Indonesian fuel subsidies present primary challenge to Widodo administration


04 Sep 2014

Indonesian fuel subsidies present primary challenge to Widodo administration

The removal of fuel subsidies in Indonesia presents one of the most pressing issues for incumbent President Joko Widodo when he enters office on 20 October. The government faces immense economic pressure to remove subsidies but the move will face vast public opposition, heightening the threat of public unrest during the remainder of the year.

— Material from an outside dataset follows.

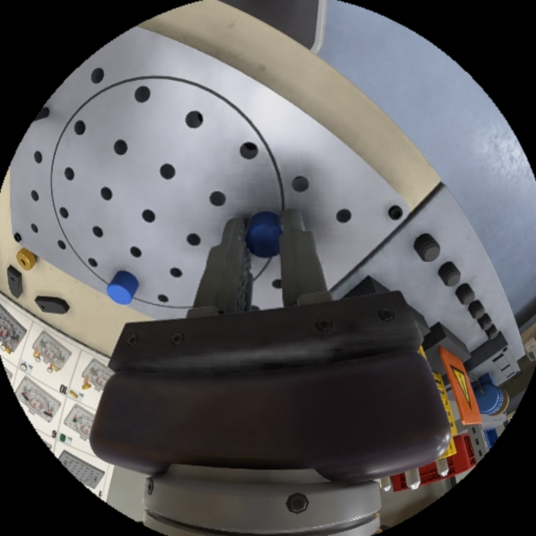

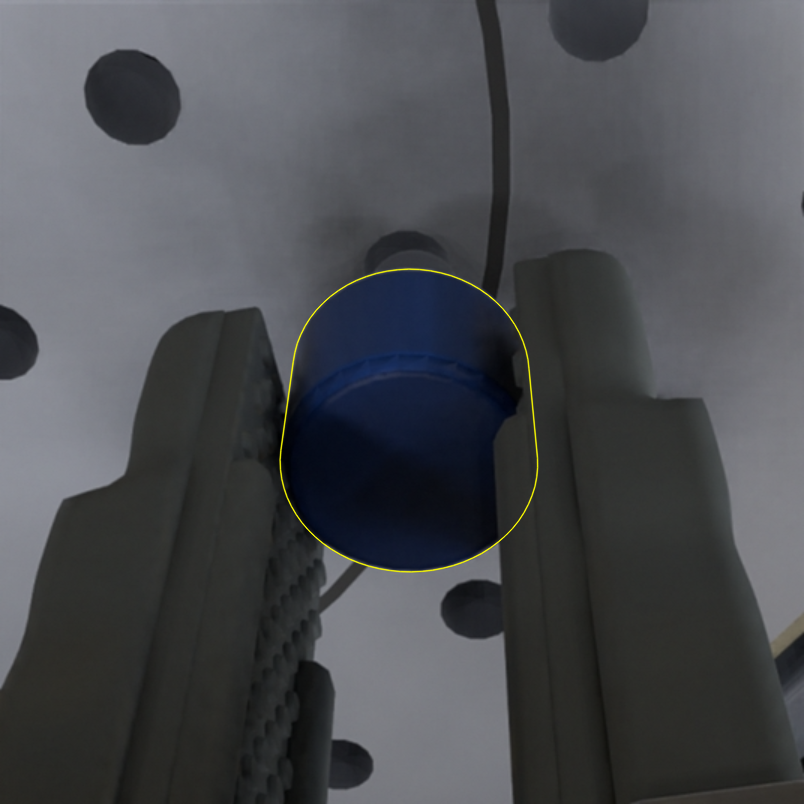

Fuel subsidies are expected to cost the economy USD 31 bn in 2015 – 18 percent of government spending – and they currently contribute to a current account deficit of 2-2.5 percent of GDP. Incumbent President Widodo, popularly known as “Jokowi”, has previously pledged to remove subsidies and invest some of the saved funds in poverty alleviation and development programmes, and many economists have cited the plans as vital to Indonesia’s economic stability. Subsidised diesel and gas have contributed to rapidly rising domestic consumption rates of fuel in the past decade. Indonesia is a former member of OPEC, but became a net importer of refined fuel in 2008 and subsequently left the organisation following a period of declining oil production and high demand for subsidised fuel.

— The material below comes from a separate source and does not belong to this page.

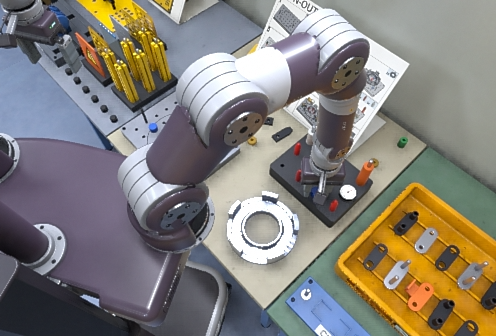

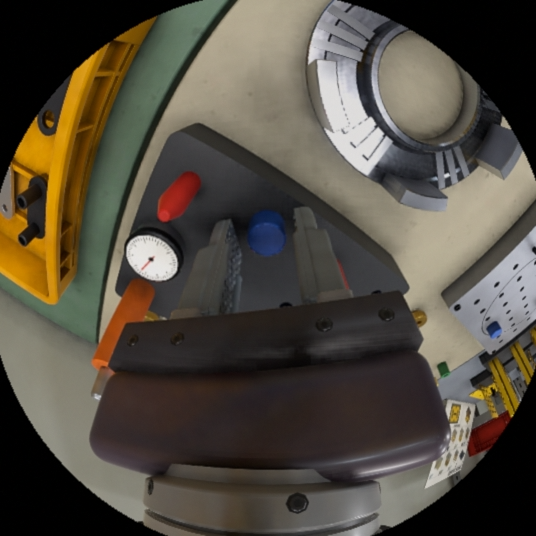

The removal of fuel subsidies faces huge obstacles and will present a major political challenge to Widodo in his first months in office. In August, the rationalisation of subsidised fuel by state-owned Pertamina amid fears over shortages led to panic buying and shortages at some fuel stations. The public response prompted Pertamina to withdraw the policy after several days, illustrating the mismanagement and indecision at the heart of Indonesia’s fuel subsidy scheme. Indonesia operates a quota system for subsidised fuel and current estimates suggest the amount of subsidised diesel will run out in early December, with gas expected to follow suit just two weeks later. The cost of supplementing the deficit of subsidised fuel for the remainder of the year has been estimated at USD 685 million.

It is unclear if outgoing President Susilo Bambang Yudhoyono will cut subsidies before handing over power in October. The move would be a major political boost to Widodo, who will almost certainly face protests if he implements the measures within weeks of assuming the presidency. Yudhoyono’s support would also enable a more phased reduction in subsidies that could be followed by a second reduction in early 2015, potentially reducing the scope for protests. The two held talks in late August over the issue, but it remains unknown if Yudhoyono will implement the subsidy cuts during his last weeks in office.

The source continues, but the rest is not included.